Notwithstanding the goodness of the results, there are challenges in modeling the stepwise tearing of the radial struts in the abdominal aortic tissue and there are limitations of the microstructural model. First, the sequential tearing of the non-uniformly distributed radial struts results in stochastic variations of pressure as injected volume increases, observed both in the model and the experiments (Roach et al. 1994). Moreover, in the previous experiments, the torn area was macroscopic, but the radial struts, suggested to cause the stepwise tearing, were microscopic. Including both length scales in one model proved challenging. Therefore, instead of quantitatively modeling the experimental setup, we resorted to a qualitative model by including a microscopic initial torn area and a weakened tissue response to tearing. We used Eq. (9) to tune the characteristic energy of tearing and produce tearing at roughly the same tissue strain and pressure as in the quantitative model, using a microscopic initial torn area. The microstructural model of the tearing of the radial struts is, therefore, limited by its qualitative nature. This model nonetheless demonstrates the possibility of the stepwise increase in pressure by the sequential tearing of the radial struts as the injection volume increases.

Our model accounted for the tearing of tissue by the pressurized injection of intramural fluid over the time scale of minutes. This choice was based on the in vitro experiments by the Roach group (Carson et al. 1990; Roach et al. 1994). In our model, tearing was irreversible and healing of the torn tissue was not considered, which was not considered experimentally and would occur over a longer period. Moreover, possible healing of dissected arteries likely involves thrombus resolution and inflammatory responses. Such healing responses merit attention in future studies.

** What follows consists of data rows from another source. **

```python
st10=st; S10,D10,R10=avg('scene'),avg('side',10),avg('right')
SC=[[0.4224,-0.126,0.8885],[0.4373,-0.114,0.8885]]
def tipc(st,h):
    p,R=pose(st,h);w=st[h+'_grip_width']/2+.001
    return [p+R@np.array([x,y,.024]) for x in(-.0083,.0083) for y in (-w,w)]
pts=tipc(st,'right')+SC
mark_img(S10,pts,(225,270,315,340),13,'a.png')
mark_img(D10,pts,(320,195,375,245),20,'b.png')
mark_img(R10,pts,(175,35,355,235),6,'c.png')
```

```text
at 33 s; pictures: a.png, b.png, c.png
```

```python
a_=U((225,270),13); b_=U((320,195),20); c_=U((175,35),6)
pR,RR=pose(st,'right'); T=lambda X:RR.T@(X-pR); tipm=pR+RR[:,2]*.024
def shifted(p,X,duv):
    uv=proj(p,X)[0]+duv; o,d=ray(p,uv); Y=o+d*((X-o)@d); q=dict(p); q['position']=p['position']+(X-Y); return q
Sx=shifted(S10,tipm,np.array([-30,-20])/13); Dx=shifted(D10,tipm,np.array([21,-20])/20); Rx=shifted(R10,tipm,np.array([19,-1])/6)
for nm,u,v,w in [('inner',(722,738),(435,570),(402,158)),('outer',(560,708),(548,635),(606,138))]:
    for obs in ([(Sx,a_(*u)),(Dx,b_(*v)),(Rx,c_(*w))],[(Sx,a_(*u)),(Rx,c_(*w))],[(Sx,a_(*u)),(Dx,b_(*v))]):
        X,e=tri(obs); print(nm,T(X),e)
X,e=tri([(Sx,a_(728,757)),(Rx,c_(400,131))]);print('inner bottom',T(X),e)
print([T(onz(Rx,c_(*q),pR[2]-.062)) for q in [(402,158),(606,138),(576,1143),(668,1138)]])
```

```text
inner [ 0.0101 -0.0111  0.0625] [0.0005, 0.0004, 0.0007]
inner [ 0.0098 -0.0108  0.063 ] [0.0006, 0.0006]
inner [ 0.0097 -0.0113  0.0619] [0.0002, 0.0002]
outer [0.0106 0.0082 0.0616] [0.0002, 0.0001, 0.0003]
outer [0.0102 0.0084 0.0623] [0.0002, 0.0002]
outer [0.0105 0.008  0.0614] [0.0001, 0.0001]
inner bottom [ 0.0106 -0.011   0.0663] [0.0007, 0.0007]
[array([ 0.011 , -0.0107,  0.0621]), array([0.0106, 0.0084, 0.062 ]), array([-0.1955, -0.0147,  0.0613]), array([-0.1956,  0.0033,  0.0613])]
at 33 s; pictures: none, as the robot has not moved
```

In conclusion, aortic dissection is a complex clinical condition. Given that dissections present in patients having diverse risk factors, from younger individuals with particular genetic mutations to older individuals who are hypertensive (Wu et al. 2013; Nienaber et al. 2016), it is unlikely that all dissections arise from the same initiating biological or mechanical event. Rather dissections likely arise from many different types of initiators and diverse factors likely dictate whether the dissection will propagate, result in a re-entry site, or lead to complete transmural failure, that is, rupture. The reported relation for \({P}_{\mathrm{tear}}\) (Eq. (9)) implies that given the development of a large enough initial tear, the normal pressure of blood can propagate dissections even in healthy aortas. Furthermore, the present studies provide computational support for the seminal observations of Roach and colleagues that sites of intramural swelling can lead to propagating delaminations within the aortic wall and confirm the importance of the radially oriented structural constituents within the wall in allowing or arresting dissection (cf. Dingemans et al. 2006; Tsamis et al. 2014). In particular, elastic fibers within the wall that serve as radial struts can play important structural, not just instructional, roles (Dingemans et al. 2006; Humphrey et al. 2015; O’Connell et al. 2008) and must be considered in greater detail as we seek to understand the biomechanical mechanisms of aortic dissection.